Northeastern Section - 50th Annual Meeting (23–25 March 2015)

Paper No. 4
Presentation Time: 2:30 PM

INFLUENCES OF TERRAIN AND VEGETATION ON PERMAFROST DISTRIBUTION: CASE STUDIES FROM TANANA FLATS AND 12-MILE LAKE, ALASKA


CAMPBELL, Seth, ERDC, Cold Regions Research and Engineering Lab, 72 Lyme Road, Hanover, NH 03755, seth.campbell@umit.maine.edu

Links exist between permafrost distribution and latitude, climate warming, vegetation succession, surface slope, aspect, hydrology, geology, winter snow cover, and forest fire activity.
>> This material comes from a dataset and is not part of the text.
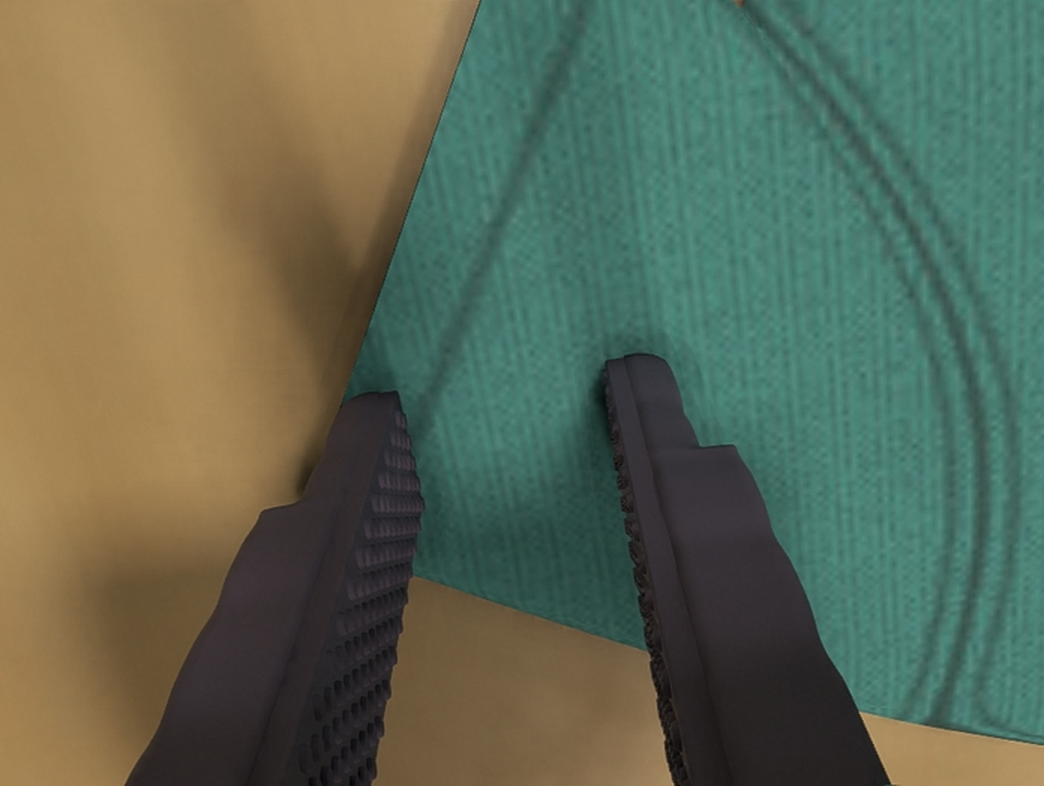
However, these relationships are difficult to quantify which results in only a coarsely mapped distribution (depth and extent) of permafrost in Alaska. Alaskan permafrost and ground ice act as a significant greenhouse gas sink and have tremendous impacts on local geotechnical engineering (e.g. roads, oil pipelines, polar structures). Therefore, an ultimate goal in Alaskan permafrost research is to develop accurate predictive estimates of permafrost distribution relative to climate change scenarios. Herein, I compare available digital terrain data and satellite imagery to ground-penetrating radar and galvanic resistivity surveys used to map permafrost distribution in Tanana Flats near Fairbanks and surrounding 12-Mile Lake within the drainage corridor of the Yukon River, Alaska. Results show qualitative relationships between permafrost distribution mapped with geophysical surveys and surface slope, aspect, and modeled solar radiation determined from high resolution digital terrain data. Vegetation biomass and vegetation type determined from remotely sensed data also show qualitative relationships to permafrost extent. Quantitative analysis show similar, albeit weaker, trends between permafrost distribution and each of these variables, likely because numerous variables impact permafrost at each study location. This study indicates that the combination of digital terrain, remote sensing, and geophysical data may provide a robust dataset for determining current extent of permafrost and estimating changes in extent with respect to future climate change scenarios.